И к Семену Семеновичу подошла женщина в форме, поставила перед ним коробочку с чернильной губкой. Все было в точности так, как и описывали в журнале «Континент», и никуда деться от этого унижения заурядный гражданин бы не сумел. И женщина эта, одетая в полицейскую форму, сразу же напомнила о всех прочитанных книгах, об «Архипелаге ГУЛАГ», о «Крутом маршруте». Снулое лицо, гладкие волосы, голубой китель. Неужели ничего не изменилось с тех времен, когда сонных людей выдергивали из постелей и бросали в воронки? Опричники пользуются тем, что мы даже прав своих не знаем. Однако в данном случае машина дала сбой: Семен Панчиков был подготовлен, и руку свою у протоколистки изьял.
– По существующему законодательству, – отчеканил Панчиков, – у свидетеля брать отпечатки пальцев не имеете права иначе как с письменного согласия. А я согласия не даю.
И отошла протоколистка, сорвалось ее чернильное дело.
– Торопитесь, – попенял Панчиков серому следователю, а тот покивал в ответ, мол, правда ваша, тороплюсь.
– Стандартные правила, протокол допроса вести надо. – И следователь стал задавать вопросы, а неприятная женщина в форме записывала мелким почерком ответы.
– Предупреждаю, я прочитаю каждое слово, прежде чем подписывать!
– Как же иначе.
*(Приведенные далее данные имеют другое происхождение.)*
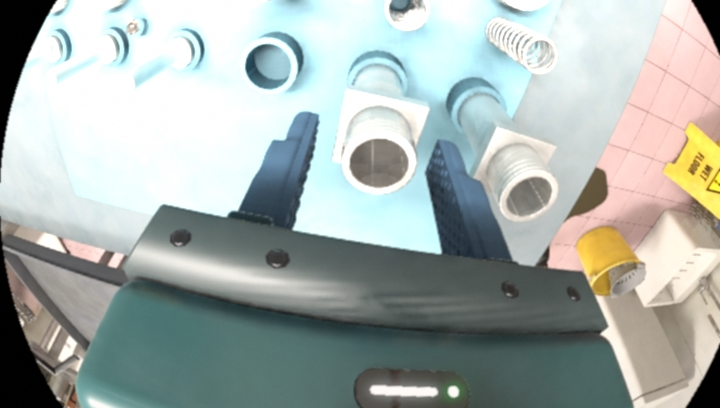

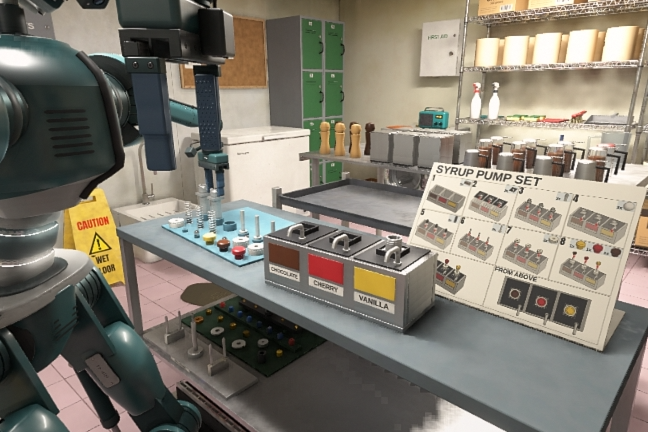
Место жительства?
– Напишите любое, я в разных городах живу.
– Как понять?
Панчиков хотел сказать, что в цивилизованном мире нет крепостного института – прописки, но не стал углублять прения. Семен Семенович осмотрелся, остановил взгляд на портрете Дзержинского, висевшем над столом следователя. Изображения Железного Феликса не изменились со времен Советской власти – впалые щеки, козлиная бородка. И взгляд неприятный.
– Скажите, – спросил Семен Семенович, – вы работник госбезопасности?
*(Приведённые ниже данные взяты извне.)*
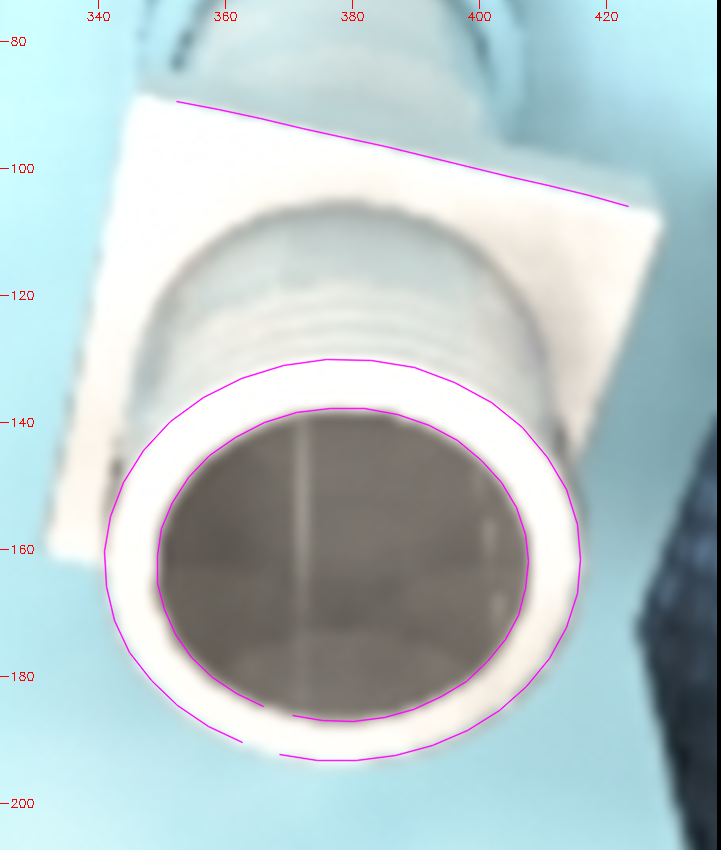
– Нет, следователь по уголовным делам.
– Почему здесь портрет Дзержинского?
– Мне нравится Феликс Эдмундович, – пояснил серый человек и продолжил допрос: – Где вы прописаны?
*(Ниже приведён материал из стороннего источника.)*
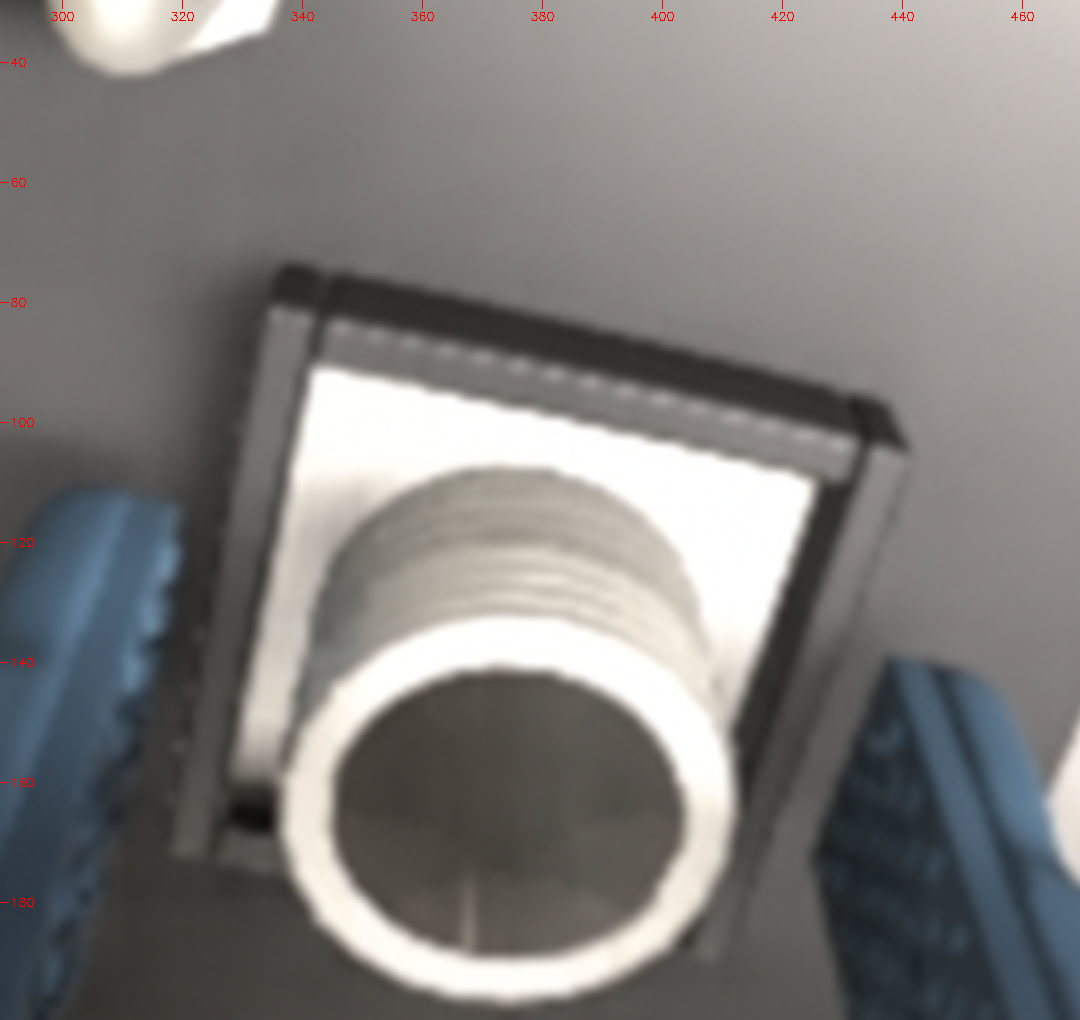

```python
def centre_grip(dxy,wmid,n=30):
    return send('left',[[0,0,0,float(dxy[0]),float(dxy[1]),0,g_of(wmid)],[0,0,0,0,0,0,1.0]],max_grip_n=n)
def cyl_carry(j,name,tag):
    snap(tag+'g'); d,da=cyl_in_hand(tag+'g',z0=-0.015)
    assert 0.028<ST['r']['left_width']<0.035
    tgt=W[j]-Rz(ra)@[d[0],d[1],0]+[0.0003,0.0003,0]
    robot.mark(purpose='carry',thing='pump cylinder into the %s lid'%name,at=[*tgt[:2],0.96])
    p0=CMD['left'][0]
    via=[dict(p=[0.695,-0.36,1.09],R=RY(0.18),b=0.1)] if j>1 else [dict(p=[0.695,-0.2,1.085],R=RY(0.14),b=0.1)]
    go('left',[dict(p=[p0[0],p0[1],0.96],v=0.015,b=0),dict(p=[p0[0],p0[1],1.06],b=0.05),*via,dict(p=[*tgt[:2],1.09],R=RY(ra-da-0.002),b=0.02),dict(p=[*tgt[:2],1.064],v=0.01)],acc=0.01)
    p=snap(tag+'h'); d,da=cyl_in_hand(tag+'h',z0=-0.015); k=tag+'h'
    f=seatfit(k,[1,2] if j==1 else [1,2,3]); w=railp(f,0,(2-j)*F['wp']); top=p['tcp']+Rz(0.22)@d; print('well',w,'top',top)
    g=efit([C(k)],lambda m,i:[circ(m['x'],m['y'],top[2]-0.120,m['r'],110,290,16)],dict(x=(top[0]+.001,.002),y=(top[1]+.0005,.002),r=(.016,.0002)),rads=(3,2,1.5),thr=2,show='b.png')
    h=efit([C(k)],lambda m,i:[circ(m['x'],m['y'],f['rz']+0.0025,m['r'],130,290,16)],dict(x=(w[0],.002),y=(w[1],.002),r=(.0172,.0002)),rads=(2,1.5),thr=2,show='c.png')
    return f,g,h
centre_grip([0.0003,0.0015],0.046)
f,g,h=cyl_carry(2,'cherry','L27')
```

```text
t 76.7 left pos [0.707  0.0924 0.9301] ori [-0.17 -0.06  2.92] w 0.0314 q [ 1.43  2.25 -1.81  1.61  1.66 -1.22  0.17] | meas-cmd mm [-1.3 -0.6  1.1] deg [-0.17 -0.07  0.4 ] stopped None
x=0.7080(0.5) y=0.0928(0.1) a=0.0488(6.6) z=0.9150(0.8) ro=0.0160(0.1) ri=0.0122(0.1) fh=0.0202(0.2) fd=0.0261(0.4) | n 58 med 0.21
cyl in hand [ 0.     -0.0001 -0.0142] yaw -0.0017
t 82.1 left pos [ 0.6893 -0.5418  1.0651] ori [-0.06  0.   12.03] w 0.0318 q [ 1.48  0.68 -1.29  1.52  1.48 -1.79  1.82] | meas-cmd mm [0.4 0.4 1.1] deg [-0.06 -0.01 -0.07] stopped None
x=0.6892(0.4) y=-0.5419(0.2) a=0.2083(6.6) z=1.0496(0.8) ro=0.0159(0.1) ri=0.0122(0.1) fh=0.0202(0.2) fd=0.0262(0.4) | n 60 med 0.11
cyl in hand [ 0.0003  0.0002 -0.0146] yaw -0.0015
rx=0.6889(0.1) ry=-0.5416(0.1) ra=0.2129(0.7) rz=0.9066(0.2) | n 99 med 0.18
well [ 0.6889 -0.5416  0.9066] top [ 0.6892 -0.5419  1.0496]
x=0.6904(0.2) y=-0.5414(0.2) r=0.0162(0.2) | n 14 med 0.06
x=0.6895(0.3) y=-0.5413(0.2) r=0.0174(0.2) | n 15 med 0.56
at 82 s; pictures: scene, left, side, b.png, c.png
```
– Основное место жительства – Нью-Йорк, – ответил Семен.
– А Лондон, значит, вроде дачи?
– В том мире, где я живу, свобода передвижения никого не удивляет.
Следователь сделал посметку в блокноте.
– Давно были в Лондоне?
– Неделю назад.
– С кем в Лондоне встречались?
– На вопрос отказываюсь отвечать, поскольку он не имеет отношения к делу.
– Ваше право, – кивнул серый человек. – Позвольте спросить, вы с убитым хорошо были знакомы?
Вот где уроки Айн Рэнд пригодились! Холодно, ровной интонацией:
– Я капиталист. В подчинении имею тысячу человек. Людей встречаю много, лиц не помню. Если встретимся через год, я вас не узнаю. – Жестко ответил, по существу.
– Понятно, – кивнул серый человек, пригладил редкие волоски на лысой голове. – В Москве с какой целью?
– Отметьте мое заявление, – сказал Панчиков, – я вошел и сделал заявление.
– Обязательно, – сказал следователь, – отметим. Не убивали, говорите. А чем докажете?
– Почему надо доказывать? – Панчиков вопрос задал резко. – Это вы должны доказать, что я убил.
– Хорошо, – серьезно сказал следователь. – Соберу улики.
– Отпечатки пальцев?
– Да… отпечатки. Разные мелочи.
– Мотив ищите! Лично у меня мотива нет. – Панчиков готовил аргумент и вовремя его вставил: – Нет никакого мотива!